Over the past few years, social networks have become an extremely powerful tool for every journalist, whether it’s here in the United States or elsewhere across the world. But social networks like Twitter and Facebook aren’t just a venue for sharing links or live-tweeting breaking news events, as great as that is — it’s also about the engagement one can have with readers and other fellow journalist. Knowing this, The Times of India has recently implemented a new policy that requires its journalism employees to hand over Twitter and Facebook passwords, as it looks to gain control of what they can and cannot post on their social accounts.
The company shall be the owner of the access passwords, username and associated email address for the User Account, which shall be used by you on behalf of the Company to make posts. Company retains administration rights of the User Account, which shall be made accessible to the Company on demand. It is understood that sharing of such details of the User Account shall be an integral part of your contract with the Company and shall also be necessary for processing any settlement related to termination of such Contract.

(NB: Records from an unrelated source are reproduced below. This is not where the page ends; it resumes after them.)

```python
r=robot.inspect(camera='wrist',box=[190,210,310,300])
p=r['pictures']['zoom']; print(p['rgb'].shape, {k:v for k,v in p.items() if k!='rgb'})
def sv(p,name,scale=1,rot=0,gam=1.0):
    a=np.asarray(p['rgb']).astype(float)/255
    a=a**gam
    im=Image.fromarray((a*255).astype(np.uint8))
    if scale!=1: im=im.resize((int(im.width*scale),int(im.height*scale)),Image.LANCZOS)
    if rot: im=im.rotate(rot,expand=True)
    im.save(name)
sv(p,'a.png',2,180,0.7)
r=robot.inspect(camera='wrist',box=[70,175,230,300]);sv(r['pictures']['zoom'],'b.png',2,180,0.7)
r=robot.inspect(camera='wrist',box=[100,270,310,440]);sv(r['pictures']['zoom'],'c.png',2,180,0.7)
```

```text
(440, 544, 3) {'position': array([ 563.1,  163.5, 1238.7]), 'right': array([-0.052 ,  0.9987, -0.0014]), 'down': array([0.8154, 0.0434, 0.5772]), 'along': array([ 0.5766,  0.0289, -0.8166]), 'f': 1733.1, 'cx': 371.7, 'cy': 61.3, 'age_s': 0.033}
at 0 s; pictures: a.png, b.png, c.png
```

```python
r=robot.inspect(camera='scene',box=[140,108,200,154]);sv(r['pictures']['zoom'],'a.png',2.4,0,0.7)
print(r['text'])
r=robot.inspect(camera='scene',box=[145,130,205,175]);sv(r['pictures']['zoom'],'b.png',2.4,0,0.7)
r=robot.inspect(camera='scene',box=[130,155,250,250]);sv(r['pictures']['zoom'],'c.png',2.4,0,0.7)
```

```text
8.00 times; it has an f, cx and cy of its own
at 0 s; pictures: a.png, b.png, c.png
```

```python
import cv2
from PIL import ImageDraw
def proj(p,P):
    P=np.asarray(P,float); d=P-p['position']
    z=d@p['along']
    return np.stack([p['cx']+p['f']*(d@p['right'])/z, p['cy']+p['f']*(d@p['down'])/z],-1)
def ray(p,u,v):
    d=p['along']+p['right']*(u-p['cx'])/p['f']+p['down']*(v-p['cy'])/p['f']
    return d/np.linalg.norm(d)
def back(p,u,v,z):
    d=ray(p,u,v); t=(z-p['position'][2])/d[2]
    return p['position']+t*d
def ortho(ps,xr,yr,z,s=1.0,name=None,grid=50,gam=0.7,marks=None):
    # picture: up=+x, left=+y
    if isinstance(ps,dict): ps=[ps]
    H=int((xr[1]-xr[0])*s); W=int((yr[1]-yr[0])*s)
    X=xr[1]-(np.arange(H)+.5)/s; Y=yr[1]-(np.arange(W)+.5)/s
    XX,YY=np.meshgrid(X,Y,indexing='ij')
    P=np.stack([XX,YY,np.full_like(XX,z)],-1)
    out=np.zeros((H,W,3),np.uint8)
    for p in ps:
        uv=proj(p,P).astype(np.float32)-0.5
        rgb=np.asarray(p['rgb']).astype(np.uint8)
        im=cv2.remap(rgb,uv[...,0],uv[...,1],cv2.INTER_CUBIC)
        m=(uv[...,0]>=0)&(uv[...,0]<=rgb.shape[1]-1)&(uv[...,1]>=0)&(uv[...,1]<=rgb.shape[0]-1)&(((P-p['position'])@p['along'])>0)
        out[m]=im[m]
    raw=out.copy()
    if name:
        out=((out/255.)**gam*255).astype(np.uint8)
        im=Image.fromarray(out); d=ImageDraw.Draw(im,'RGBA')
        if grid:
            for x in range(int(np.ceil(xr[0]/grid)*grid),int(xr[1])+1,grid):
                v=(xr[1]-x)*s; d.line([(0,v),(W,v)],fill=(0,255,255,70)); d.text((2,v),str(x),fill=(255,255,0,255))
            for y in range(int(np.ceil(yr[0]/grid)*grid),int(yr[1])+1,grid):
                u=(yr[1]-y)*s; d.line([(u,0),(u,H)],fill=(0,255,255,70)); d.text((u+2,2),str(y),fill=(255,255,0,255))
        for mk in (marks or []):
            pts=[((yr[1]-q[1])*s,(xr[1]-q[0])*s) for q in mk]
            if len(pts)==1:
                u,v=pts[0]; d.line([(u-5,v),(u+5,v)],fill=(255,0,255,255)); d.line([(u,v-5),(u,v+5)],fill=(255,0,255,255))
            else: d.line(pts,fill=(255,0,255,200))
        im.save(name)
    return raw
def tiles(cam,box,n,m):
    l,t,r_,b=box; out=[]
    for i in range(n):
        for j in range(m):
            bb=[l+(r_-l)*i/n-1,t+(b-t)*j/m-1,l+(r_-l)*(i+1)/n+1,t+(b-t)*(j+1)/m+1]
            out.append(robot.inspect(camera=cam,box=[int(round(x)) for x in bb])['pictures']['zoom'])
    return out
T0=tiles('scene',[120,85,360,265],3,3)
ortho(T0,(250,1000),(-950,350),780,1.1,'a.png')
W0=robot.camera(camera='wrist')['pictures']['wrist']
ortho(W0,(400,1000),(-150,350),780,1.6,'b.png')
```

According the report from Quartz, the new contract implemented by Benner, Coleman and Company Ltd., also known as The Times Group and publisher of The Times of India, also demands access even after an employee leaves the company. "The company may upload news or other material on the company User Account through any means, including automated upload streams, at its sole discretion, notwithstanding any termination of your contract with the company," reads another excerpt from the document. What’s more, Quartz says that reporters who have raised concerns over the situation have been told that this "will be addressed in due course" — which, as you can imagine, doesn’t sound promising at all.